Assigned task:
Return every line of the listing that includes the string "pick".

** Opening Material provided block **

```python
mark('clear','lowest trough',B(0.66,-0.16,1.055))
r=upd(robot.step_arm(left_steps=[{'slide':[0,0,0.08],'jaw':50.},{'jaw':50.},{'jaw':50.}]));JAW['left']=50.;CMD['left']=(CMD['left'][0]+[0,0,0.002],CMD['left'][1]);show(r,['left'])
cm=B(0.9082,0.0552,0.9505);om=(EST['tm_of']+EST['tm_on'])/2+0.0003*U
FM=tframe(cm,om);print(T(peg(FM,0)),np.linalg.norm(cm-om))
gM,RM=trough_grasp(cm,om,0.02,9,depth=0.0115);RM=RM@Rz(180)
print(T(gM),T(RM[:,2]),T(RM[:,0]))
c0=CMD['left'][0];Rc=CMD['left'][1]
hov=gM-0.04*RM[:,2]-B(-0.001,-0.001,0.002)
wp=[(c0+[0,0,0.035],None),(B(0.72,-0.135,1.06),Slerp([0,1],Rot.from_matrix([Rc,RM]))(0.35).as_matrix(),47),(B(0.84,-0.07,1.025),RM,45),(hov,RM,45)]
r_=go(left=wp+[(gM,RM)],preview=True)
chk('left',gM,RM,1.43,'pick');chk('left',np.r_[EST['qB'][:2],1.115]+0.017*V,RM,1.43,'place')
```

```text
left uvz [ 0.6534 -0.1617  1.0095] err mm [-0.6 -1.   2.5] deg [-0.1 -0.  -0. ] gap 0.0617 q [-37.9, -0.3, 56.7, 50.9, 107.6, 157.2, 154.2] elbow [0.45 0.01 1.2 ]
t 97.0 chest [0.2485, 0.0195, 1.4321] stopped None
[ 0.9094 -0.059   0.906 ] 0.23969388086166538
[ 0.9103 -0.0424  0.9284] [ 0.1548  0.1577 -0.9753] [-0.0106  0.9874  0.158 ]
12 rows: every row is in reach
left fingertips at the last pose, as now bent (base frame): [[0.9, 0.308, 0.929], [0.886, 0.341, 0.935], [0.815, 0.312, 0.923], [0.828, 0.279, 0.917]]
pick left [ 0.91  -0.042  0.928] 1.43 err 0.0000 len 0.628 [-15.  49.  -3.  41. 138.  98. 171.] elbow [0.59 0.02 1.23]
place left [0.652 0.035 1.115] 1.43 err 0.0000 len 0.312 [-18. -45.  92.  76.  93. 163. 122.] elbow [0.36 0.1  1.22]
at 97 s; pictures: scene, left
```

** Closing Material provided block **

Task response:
chk('left',gM,RM,1.43,'pick');chk('left',np.r_[EST['qB'][:2],1.115]+0.017*V,RM,1.43,'place')
pick left [ 0.91  -0.042  0.928] 1.43 err 0.0000 len 0.628 [-15.  49.  -3.  41. 138.  98. 171.] elbow [0.59 0.02 1.23]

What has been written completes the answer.